AWS Kinesis

By Shyam Mohan
AWS Kinesis

AWS Kinesis is a fully managed streaming data platform from Amazon Web Services that helps teams collect, process, and analyze data in real time. It is commonly used for application logs, telemetry from IoT devices, clickstreams, financial feeds, and video streams.

This guide details Kinesis’s core components, common architectures, operational best practices, and a short FAQ to help you design reliable streaming pipelines.

What is AWS Kinesis?

At a high level, Kinesis provides low-latency ingestion, storage, and processing for streaming data. Its main capabilities are provided through four services:

  • Amazon Kinesis Data Streams (KDS) — durable, ordered streams for custom real-time processing.
  • Amazon Kinesis Data Firehose — a fully managed delivery service that buffers and delivers streaming data to S3, Redshift, OpenSearch, or third-party destinations.
  • Amazon Kinesis Data Analytics — run SQL queries and lightweight analytics on streaming records without managing servers.
  • Amazon Kinesis Video Streams — ingest, store, and process video streams for analytics and ML workloads.

Key features

  • Scalability: scale shards (KDS) or rely on Firehose automatic scaling to handle throughput.
  • Low latency: near real-time processing with small end-to-end delays.
  • Managed operations: fault-tolerant, durable storage and automated recovery.
  • Integration: native connectors to Lambda, S3, Redshift, OpenSearch, and ML services.
  • Cost model: pay for shard hours, PUT payload units, or Firehose throughput and processing features.

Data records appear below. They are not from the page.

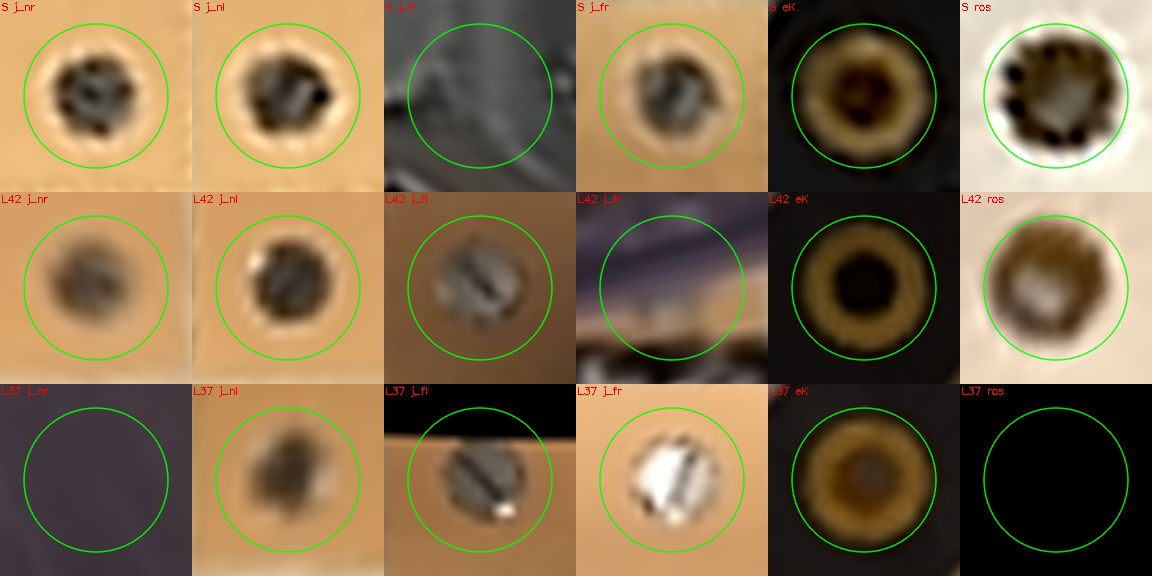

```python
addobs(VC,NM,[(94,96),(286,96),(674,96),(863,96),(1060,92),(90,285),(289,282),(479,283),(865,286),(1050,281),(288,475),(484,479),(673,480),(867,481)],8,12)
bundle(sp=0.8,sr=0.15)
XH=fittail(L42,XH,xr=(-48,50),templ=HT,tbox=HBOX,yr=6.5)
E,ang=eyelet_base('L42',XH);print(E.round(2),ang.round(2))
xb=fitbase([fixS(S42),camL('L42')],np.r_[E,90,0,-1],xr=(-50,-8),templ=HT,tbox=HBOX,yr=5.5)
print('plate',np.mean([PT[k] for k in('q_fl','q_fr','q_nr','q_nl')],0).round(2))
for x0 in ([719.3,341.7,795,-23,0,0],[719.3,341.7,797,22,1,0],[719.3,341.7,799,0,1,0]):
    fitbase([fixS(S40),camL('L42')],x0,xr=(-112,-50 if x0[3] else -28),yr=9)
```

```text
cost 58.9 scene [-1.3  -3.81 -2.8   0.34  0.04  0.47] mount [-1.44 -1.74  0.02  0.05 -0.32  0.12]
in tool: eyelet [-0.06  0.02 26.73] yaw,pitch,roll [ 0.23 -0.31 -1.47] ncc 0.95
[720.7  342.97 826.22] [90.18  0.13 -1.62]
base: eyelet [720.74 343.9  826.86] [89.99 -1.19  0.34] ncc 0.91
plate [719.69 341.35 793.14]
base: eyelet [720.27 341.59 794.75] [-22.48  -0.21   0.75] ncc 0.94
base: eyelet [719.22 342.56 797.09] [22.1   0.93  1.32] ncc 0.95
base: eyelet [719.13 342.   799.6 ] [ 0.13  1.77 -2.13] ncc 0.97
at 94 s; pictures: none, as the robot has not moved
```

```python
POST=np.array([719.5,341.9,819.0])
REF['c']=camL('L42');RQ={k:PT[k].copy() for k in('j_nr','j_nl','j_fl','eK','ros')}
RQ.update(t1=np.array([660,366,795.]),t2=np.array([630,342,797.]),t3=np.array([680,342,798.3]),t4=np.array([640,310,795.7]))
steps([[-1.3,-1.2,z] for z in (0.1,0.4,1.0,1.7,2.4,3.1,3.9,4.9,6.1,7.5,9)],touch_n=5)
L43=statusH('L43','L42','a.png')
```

Common architectures and patterns

  • Real-time analytics: producers -> KDS -> consumers (Lambda/EC2/containers) -> analytical store (S3/Redshift).
  • Near-real-time delivery: producers -> Firehose -> S3/Redshift/OpenSearch (built-in transformations available).
  • Streaming ML inference: producers -> KDS/Firehose -> model inference (Lambda or SageMaker endpoints) -> downstream storage.
  • Video ingestion: cameras -> Kinesis Video Streams -> media processing or ML pipelines.

Best practices

  • Right-size shards: track throughput and scale shards proactively or use on-demand modes where available.
  • Use partition keys thoughtfully to avoid hot shards; distribute traffic across partitions.
  • Buffer and batch writes on the producer side to reduce per-record overhead and costs.
  • Choose compressed, columnar formats (Parquet) when persisting stream outputs to S3 for analytics.
  • Use Firehose transformations (Lambda) for lightweight enrichments and schema normalization.
  • Enable server-side encryption (SSE-KMS) for sensitive streams and enforce least-privilege IAM roles.
  • Monitor with CloudWatch metrics and configure alerts for throttle, iterator age, and write/read throughput.

FAQ

Q: What is the difference between Kinesis Data Streams and Firehose? A: Use Kinesis Data Streams for custom real-time processing where consumers manage read semantics and latency. Use Firehose for managed delivery to storage/analytics targets with minimal operational overhead and optional transformations.

Q: How do I avoid hot shards? A: Use high-cardinality partition keys, implement client-side hashing, or increase shard count. Monitor shard-level metrics and redistribute keys if skew is detected.

Q: Can I replay data? A: Yes. Kinesis Data Streams retains data for a configurable retention period (default 24 hours, can be extended up to 7 days or longer with extended retention) and consumers can reprocess by resetting iterators.

Q: How is Kinesis priced? A: Pricing varies by service: KDS charges for shard hours and PUT payload units; Firehose charges for data ingested and optional data transformation/format conversion; Kinesis Video Streams charges per GB ingested and stored. Always review the current AWS pricing pages for details.

Q: Is Kinesis suitable for large-scale video streaming? A: Use Kinesis Video Streams for ingesting and processing video; it supports streaming, storage, and direct integration with ML services for analysis.

Conclusion

AWS Kinesis provides a flexible set of streaming primitives for real-time data workloads. Choose the right Kinesis service for your use case, design partitioning and scaling carefully, and instrument pipelines with monitoring and security controls to run reliable streaming applications.